Bernanke Encourages Return to Original TARP Mandate, Remove Toxic Mortgages
- By:
- Bill Rice | Thu, 01/15/2009
Two of the Federal Reserves top officials advocated a refocusing on ridding bank balance sheets of toxic mortgage assets. In recent statements, both Federal Reserve Chairman Ben Bernanke and Vice Chairman Donald Kohn highlighted the adverse effects these illiquid mortgage assets are having on the proper functioning of financial institutions and credit markets.
The Federal Reserve is returning attention to the role that these troubled assets play in undermining the proper assessment of the "underlying value" of banks and preventing "private investment and new lending."
Sounding like a voice from the past Bernanke and Kohn are essentially making the same case that was brought before the Congress by US Treasury Secretary Paulson in October 2008. A presentation and fact pattern that eventually secured $700 billion for a Troubled Asset Relief Program to precisely remove these toxic mortgage from bank balance sheets.
However, once secured Paulson--supported by the Federal Reserve--took a radically different path with TARP funds.
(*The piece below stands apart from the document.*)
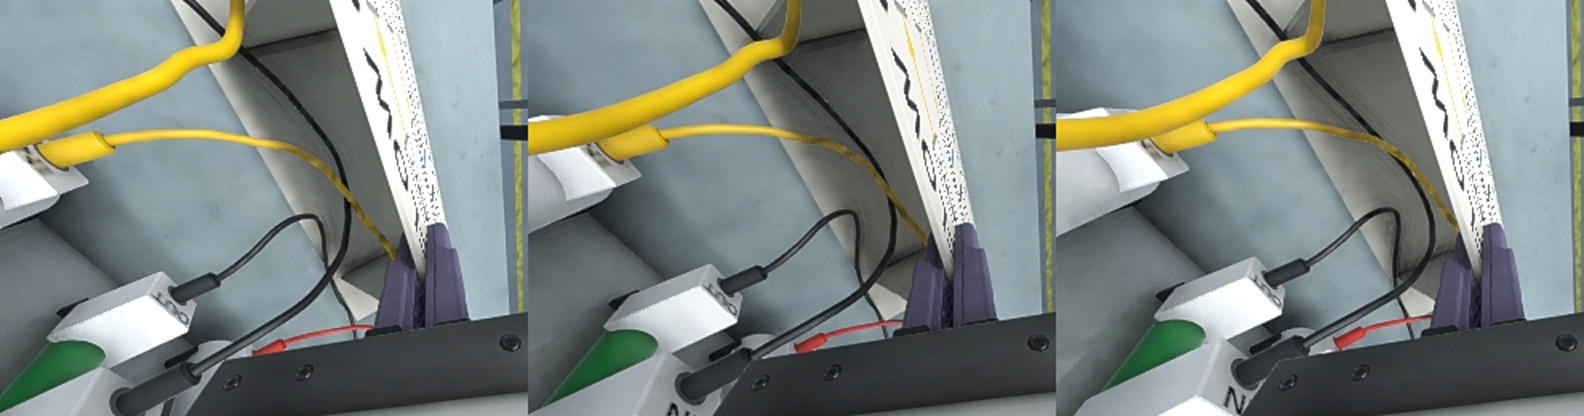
An initial $350 billion in bank capital infusions, whose accountability is now being questioned. This may raise some constituent concern as regulators call for immediate release of the remaining $350 billion from Congress.
Democratic lawmakers, like House Financial Services Committe Chairman Barney Frank (D-MA) seem much more determined to get the remaining TARP funds directly to US homeowners. Democrats are advocating foreclosure prevention programs like loan modifications.
Meanwhile, Republican House members, like Spencer Bachus (R-AL) are cautioning that TARP has served its emergency purpose and the remaining $350 billion is likely to turn into a "grab bag" of special interests pandering.
Bernake and other banking analyst are convinced we are still at square one with banks fighting insolvency and becoming comfortable enough with capital reserves to really begin lending properly. Recent San Francisco and Seattle FHLB announcements of measures to conserve capital seem to support this line of analysis.